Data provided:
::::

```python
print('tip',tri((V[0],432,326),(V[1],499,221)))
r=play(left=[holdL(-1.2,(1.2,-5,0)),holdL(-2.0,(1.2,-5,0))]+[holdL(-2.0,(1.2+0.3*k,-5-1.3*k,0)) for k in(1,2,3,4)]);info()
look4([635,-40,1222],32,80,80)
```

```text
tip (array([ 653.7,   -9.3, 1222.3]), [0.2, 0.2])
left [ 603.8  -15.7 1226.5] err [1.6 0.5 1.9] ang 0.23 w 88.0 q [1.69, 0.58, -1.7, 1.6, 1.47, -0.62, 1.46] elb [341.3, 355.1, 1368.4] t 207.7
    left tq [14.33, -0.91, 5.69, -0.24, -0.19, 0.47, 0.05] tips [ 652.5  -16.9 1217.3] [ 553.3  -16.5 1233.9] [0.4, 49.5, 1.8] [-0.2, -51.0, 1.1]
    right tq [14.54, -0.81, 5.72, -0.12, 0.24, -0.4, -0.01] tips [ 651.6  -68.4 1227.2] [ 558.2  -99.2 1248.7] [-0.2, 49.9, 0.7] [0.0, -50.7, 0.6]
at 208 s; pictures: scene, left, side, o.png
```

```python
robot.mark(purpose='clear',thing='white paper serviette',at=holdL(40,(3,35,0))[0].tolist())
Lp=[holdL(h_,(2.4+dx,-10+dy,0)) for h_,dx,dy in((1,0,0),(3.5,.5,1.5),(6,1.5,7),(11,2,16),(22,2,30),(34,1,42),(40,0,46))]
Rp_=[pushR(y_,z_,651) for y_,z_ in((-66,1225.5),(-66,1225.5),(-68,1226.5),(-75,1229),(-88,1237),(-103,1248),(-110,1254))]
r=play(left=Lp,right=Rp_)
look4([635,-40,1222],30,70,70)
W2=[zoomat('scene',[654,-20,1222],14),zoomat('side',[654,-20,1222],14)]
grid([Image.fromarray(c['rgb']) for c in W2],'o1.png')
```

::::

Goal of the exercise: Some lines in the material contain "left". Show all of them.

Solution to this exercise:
r=play(left=[holdL(-1.2,(1.2,-5,0)),holdL(-2.0,(1.2,-5,0))]+[holdL(-2.0,(1.2+0.3*k,-5-1.3*k,0)) for k in(1,2,3,4)]);info()
left [ 603.8  -15.7 1226.5] err [1.6 0.5 1.9] ang 0.23 w 88.0 q [1.69, 0.58, -1.7, 1.6, 1.47, -0.62, 1.46] elb [341.3, 355.1, 1368.4] t 207.7
    left tq [14.33, -0.91, 5.69, -0.24, -0.19, 0.47, 0.05] tips [ 652.5  -16.9 1217.3] [ 553.3  -16.5 1233.9] [0.4, 49.5, 1.8] [-0.2, -51.0, 1.1]
at 208 s; pictures: scene, left, side, o.png
r=play(left=Lp,right=Rp_)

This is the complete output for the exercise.